Numerical investigation of ethylene flame bubble instability induced by shock waves

In this paper, the ethylene/oxygen/nitrogen premixed flame instabilities induced by incident and reflected shock wave were investigated numerically. The effects of grid resolutions and chemical mechanisms on the flame bubble deformation process are evaluated. In the computational frame, the 2D multi-component Navier–Stokes equations with second-order flux-difference splitting scheme were used; the stiff chemical source term was integrated using an implicit ordinary differential equations (ODEs) solver. The two ethylene/oxygen/nitrogen chemical mechanisms, namely 3-step reduced mechanism and 35-step elementary skeletal mechanism, were used to examine the reliability of chemistry. On the other hand, the different grid sizes, Δx × Δy = 0.25 × 0.5mm and Δx × Δy = 0.15 × 0.2mm, were implemented to examine the accuracy of the grid resolution. The computational results were qualitatively validated with experimental results of Thomas et al. (Combust Theory Model 5:573–594, 2001).
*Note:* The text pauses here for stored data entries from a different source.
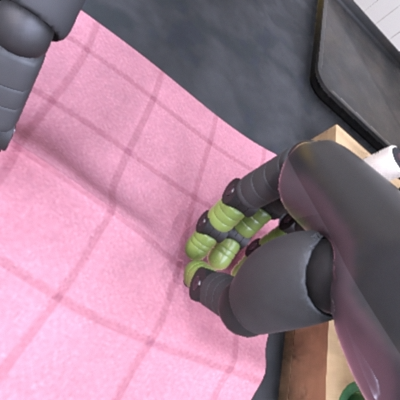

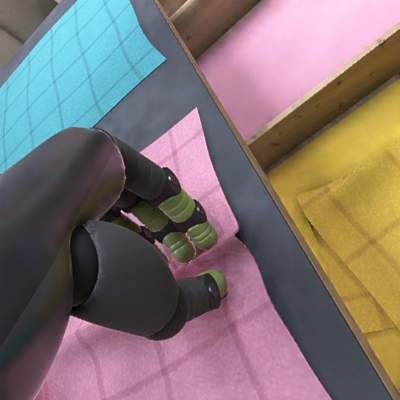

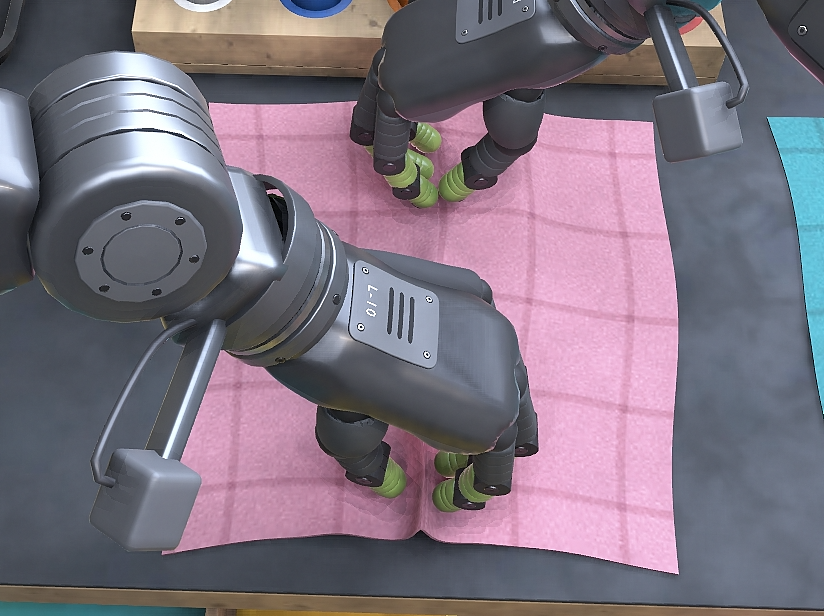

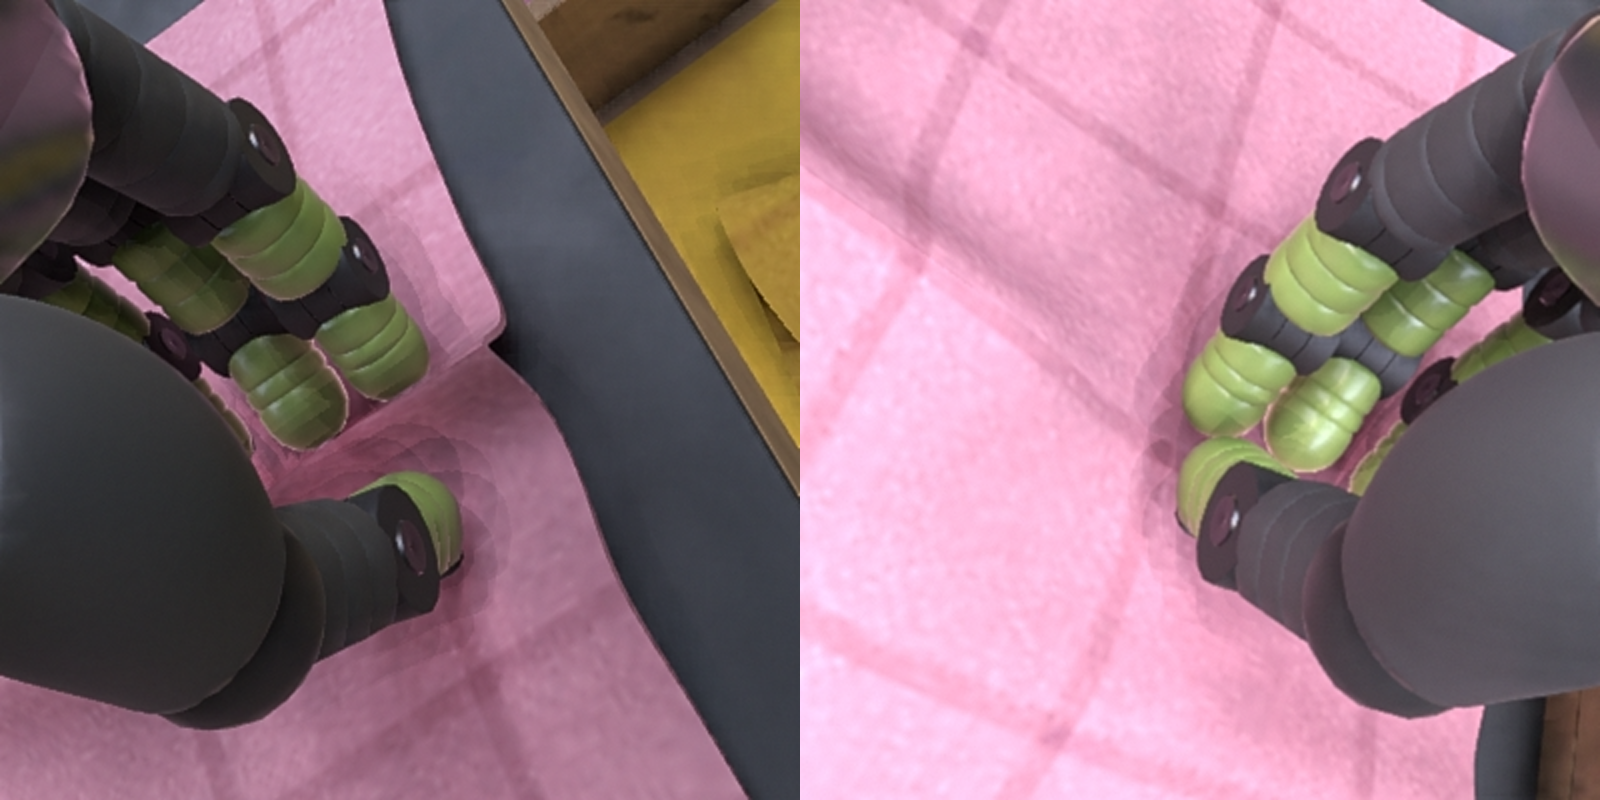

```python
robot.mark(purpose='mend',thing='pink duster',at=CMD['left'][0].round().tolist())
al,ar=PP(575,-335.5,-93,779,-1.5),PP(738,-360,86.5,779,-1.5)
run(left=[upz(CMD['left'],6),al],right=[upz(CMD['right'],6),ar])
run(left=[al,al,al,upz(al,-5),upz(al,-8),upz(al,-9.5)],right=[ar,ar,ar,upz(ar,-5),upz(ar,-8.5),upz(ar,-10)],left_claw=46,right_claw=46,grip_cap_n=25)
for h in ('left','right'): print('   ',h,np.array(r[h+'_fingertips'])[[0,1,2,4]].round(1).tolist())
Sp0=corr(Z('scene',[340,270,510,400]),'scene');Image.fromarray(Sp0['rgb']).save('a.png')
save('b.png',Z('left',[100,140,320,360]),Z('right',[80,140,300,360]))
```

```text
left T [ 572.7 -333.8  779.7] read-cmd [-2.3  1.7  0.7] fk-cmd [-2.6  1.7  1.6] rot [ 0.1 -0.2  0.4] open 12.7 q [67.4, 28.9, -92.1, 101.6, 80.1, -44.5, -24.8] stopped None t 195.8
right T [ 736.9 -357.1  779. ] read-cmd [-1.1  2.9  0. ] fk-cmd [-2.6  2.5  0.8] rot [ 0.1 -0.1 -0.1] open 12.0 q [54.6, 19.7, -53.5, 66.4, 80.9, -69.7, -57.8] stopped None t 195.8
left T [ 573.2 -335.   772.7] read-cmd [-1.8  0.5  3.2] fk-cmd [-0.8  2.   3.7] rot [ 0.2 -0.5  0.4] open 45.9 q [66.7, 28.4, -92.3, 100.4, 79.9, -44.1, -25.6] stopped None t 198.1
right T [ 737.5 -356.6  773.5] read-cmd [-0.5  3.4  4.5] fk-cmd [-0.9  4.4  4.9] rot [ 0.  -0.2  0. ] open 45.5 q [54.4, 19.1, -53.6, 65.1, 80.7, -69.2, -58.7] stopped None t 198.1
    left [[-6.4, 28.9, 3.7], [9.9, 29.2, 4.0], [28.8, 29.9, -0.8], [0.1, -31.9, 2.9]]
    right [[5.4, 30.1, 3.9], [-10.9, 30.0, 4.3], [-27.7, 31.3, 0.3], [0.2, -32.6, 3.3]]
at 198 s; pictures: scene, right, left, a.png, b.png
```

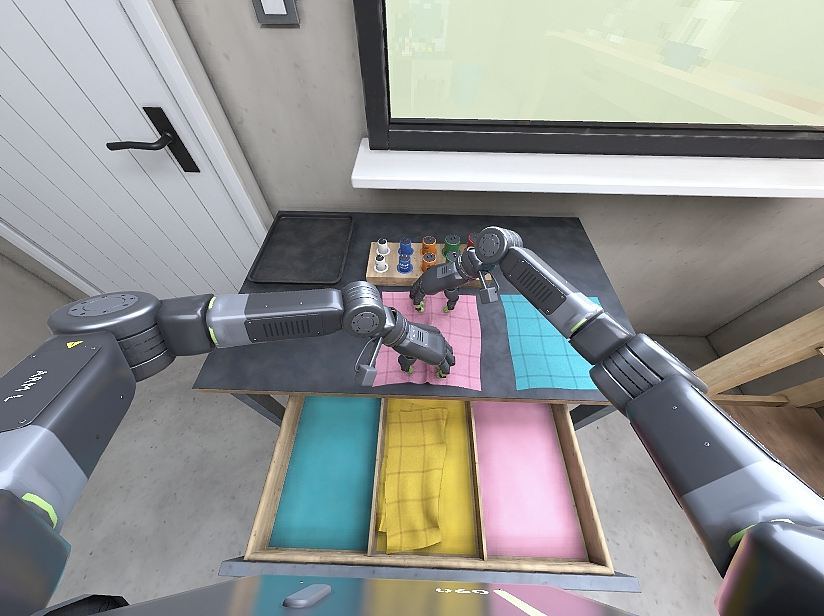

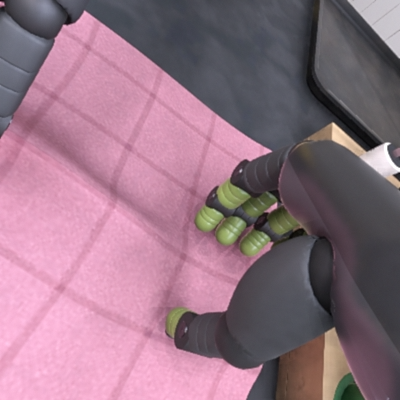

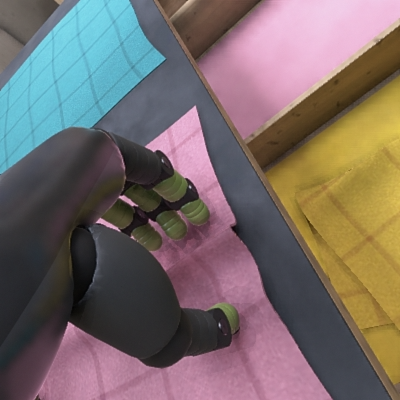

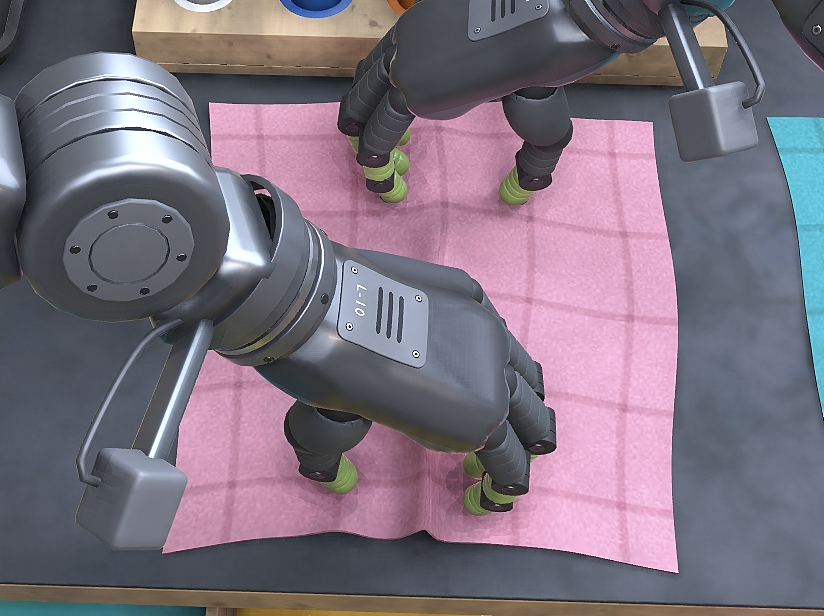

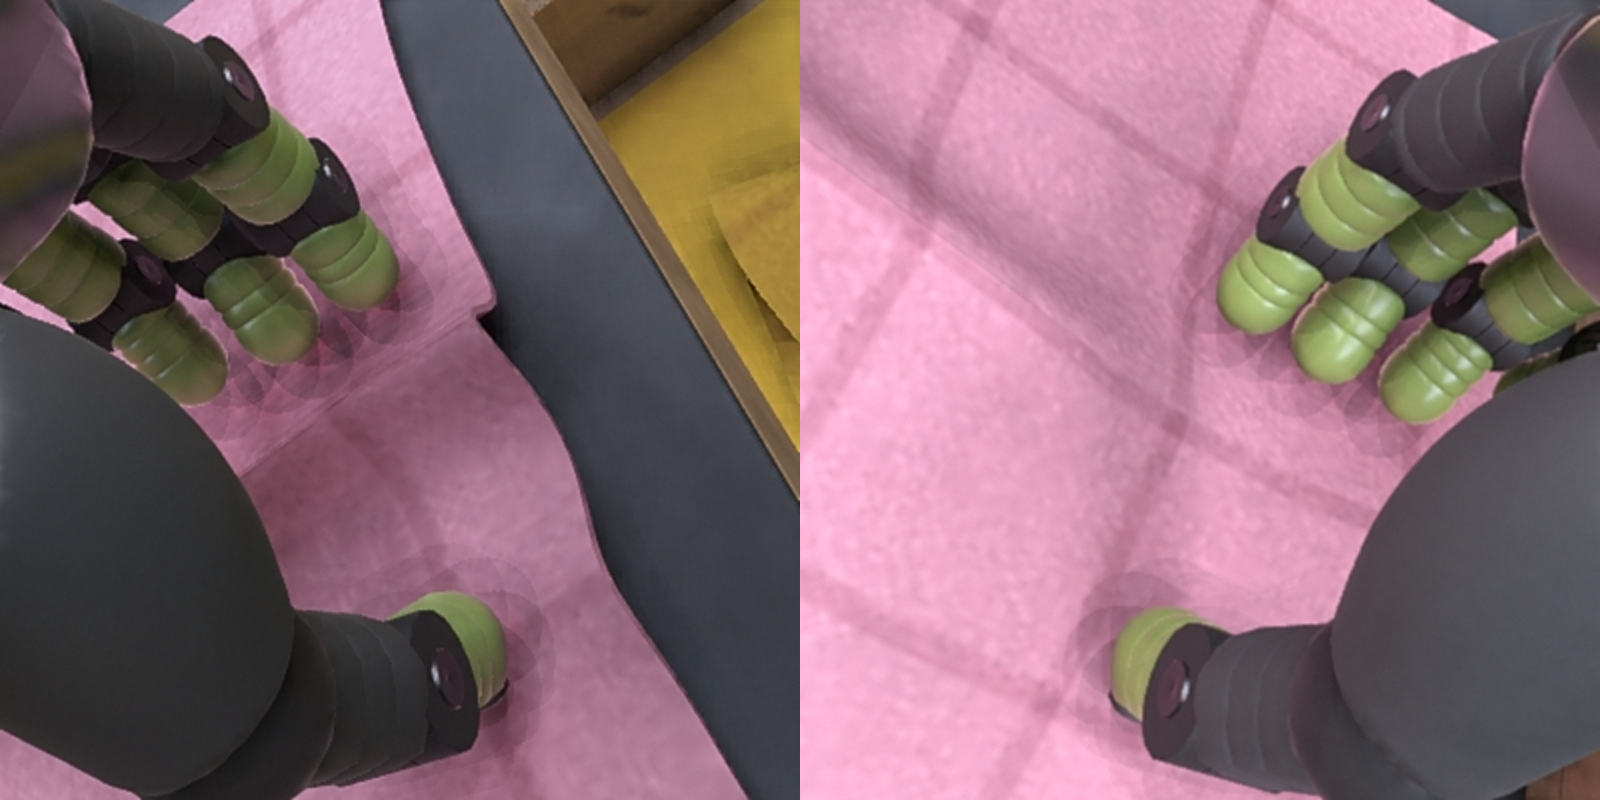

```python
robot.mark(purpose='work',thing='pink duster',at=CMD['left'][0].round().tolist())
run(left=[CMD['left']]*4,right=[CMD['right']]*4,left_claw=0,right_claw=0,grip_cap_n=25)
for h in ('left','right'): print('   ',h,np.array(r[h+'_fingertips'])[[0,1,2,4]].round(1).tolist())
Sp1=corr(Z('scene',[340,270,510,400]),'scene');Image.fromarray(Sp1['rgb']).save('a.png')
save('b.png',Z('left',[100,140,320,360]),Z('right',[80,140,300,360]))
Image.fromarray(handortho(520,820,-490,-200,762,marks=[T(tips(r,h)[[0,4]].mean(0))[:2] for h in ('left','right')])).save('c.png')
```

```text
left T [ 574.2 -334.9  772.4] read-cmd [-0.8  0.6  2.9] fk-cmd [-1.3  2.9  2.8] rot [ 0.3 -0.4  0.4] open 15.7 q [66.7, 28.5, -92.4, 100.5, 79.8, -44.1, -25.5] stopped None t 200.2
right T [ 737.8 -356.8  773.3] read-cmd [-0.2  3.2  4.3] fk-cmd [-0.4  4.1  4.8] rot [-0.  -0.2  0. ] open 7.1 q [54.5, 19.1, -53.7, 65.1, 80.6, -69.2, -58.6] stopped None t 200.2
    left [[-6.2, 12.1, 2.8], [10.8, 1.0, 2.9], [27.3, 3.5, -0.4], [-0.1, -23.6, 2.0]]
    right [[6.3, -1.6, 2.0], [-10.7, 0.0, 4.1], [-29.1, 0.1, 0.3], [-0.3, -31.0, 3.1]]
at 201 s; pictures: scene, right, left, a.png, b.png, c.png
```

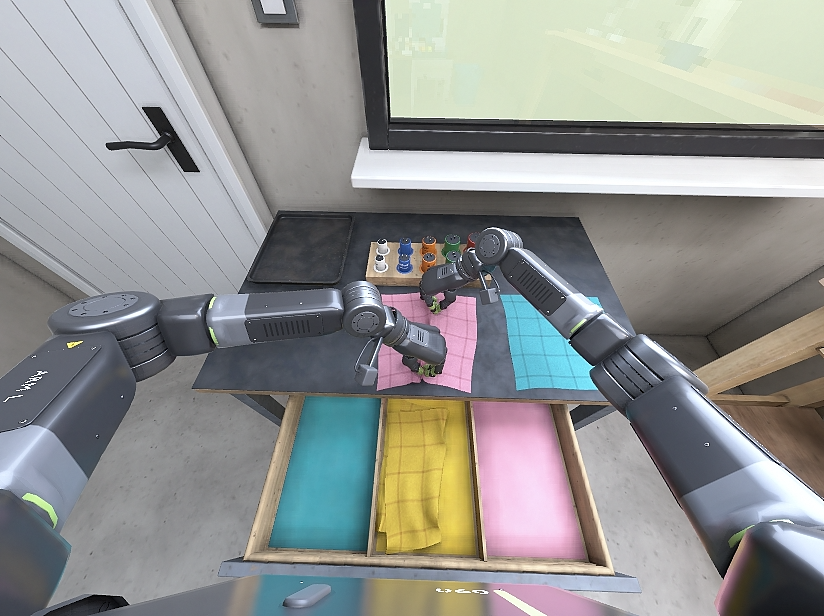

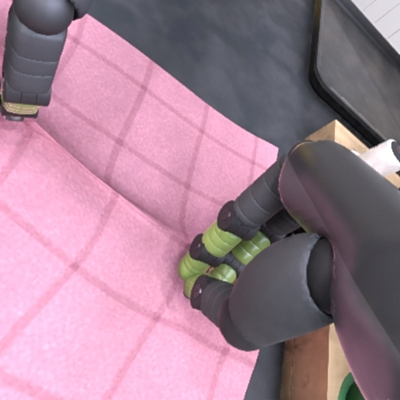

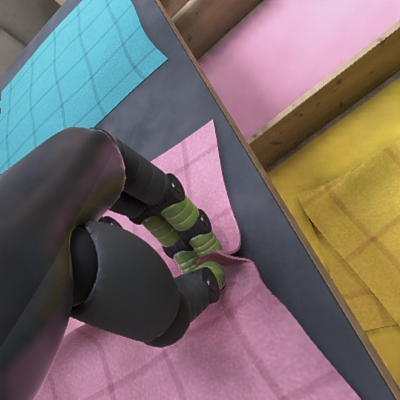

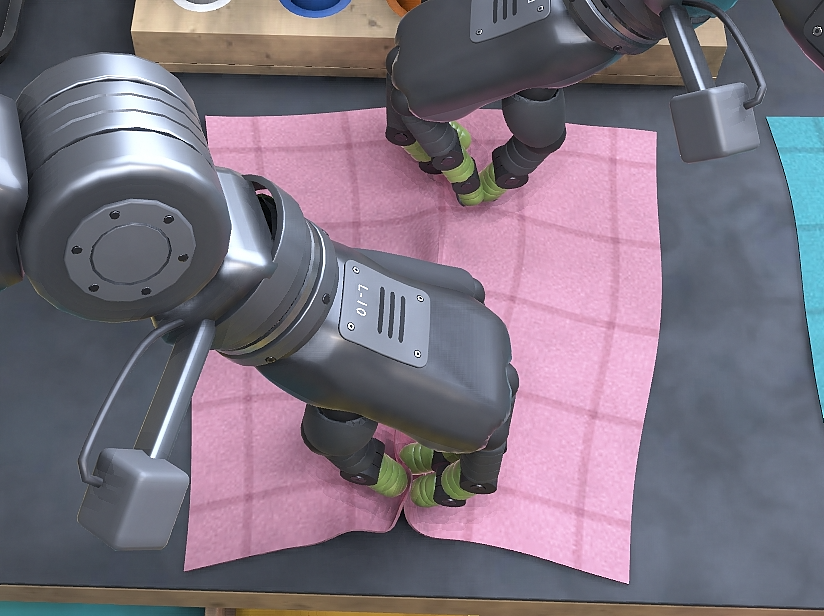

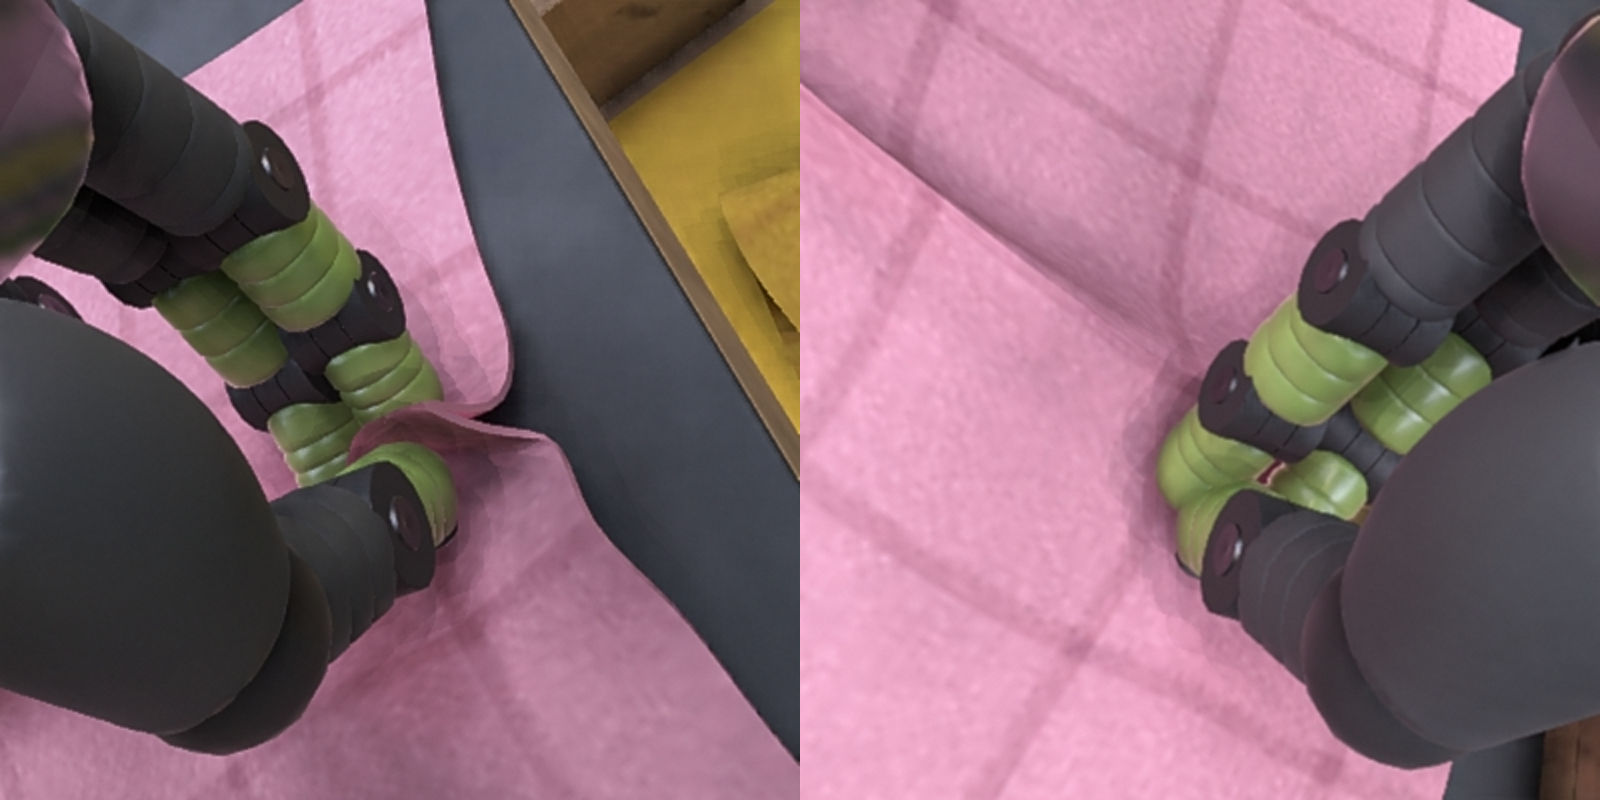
Two chemical mechanisms and two grid resolutions used in present study can qualitatively reproduce the ethylene spherical flame instability process generated by an incident shock wave of Mach number 1.7. For the case of interaction between the flame and reflected shock waves, the 35-steps mechanism qualitatively predicts the physical process and is somewhat independent on the grid resolutions, while the 3-steps mechanism fails to reproduce the instability of ethylene flame for the two selected grid resolutions. It is concluded that the detailed chemical mechanism, which includes the chain elementary reactions of fuel combustion, describes the flame instability induced by shock wave, in spite of the fact that the flame thickness (reaction zone) is represented by 1–2 grids only.